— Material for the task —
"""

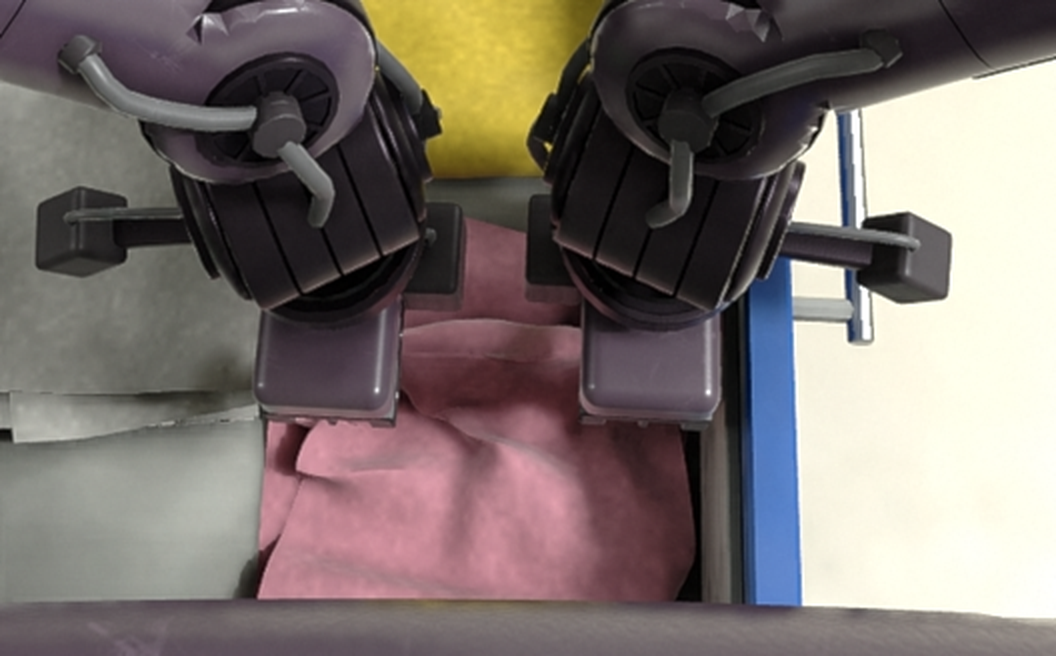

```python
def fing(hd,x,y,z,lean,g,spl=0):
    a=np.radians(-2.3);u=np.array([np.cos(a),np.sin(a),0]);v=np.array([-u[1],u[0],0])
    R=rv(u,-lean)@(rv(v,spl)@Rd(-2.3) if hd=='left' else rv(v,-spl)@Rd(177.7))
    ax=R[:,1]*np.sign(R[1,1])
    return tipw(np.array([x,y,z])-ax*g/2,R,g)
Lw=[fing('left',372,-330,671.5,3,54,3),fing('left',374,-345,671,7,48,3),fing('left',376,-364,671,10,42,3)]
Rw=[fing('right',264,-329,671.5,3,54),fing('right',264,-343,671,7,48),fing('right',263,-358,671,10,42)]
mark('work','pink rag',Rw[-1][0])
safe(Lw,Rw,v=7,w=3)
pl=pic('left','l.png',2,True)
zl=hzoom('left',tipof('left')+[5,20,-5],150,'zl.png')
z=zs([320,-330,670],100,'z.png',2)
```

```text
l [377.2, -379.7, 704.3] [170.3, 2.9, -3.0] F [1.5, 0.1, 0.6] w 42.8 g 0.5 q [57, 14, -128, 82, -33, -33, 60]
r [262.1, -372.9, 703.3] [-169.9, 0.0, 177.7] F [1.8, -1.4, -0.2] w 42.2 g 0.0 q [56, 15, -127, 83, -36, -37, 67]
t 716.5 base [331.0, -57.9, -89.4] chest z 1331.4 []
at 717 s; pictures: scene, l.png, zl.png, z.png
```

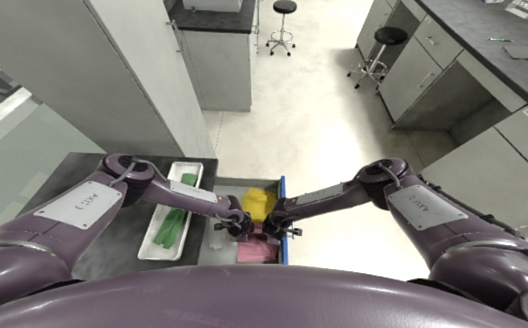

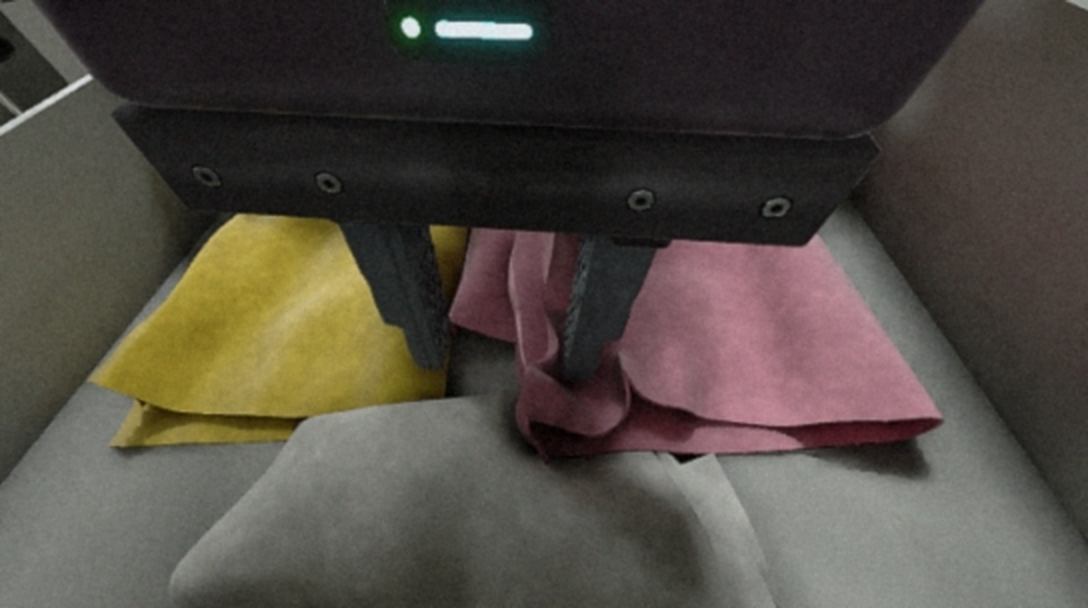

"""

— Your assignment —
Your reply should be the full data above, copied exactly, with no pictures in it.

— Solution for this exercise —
```python
def fing(hd,x,y,z,lean,g,spl=0):
    a=np.radians(-2.3);u=np.array([np.cos(a),np.sin(a),0]);v=np.array([-u[1],u[0],0])
    R=rv(u,-lean)@(rv(v,spl)@Rd(-2.3) if hd=='left' else rv(v,-spl)@Rd(177.7))
    ax=R[:,1]*np.sign(R[1,1])
    return tipw(np.array([x,y,z])-ax*g/2,R,g)
Lw=[fing('left',372,-330,671.5,3,54,3),fing('left',374,-345,671,7,48,3),fing('left',376,-364,671,10,42,3)]
Rw=[fing('right',264,-329,671.5,3,54),fing('right',264,-343,671,7,48),fing('right',263,-358,671,10,42)]
mark('work','pink rag',Rw[-1][0])
safe(Lw,Rw,v=7,w=3)
pl=pic('left','l.png',2,True)
zl=hzoom('left',tipof('left')+[5,20,-5],150,'zl.png')
z=zs([320,-330,670],100,'z.png',2)
```

```text
l [377.2, -379.7, 704.3] [170.3, 2.9, -3.0] F [1.5, 0.1, 0.6] w 42.8 g 0.5 q [57, 14, -128, 82, -33, -33, 60]
r [262.1, -372.9, 703.3] [-169.9, 0.0, 177.7] F [1.8, -1.4, -0.2] w 42.2 g 0.0 q [56, 15, -127, 83, -36, -37, 67]
t 716.5 base [331.0, -57.9, -89.4] chest z 1331.4 []
at 717 s; pictures: scene, l.png, zl.png, z.png
```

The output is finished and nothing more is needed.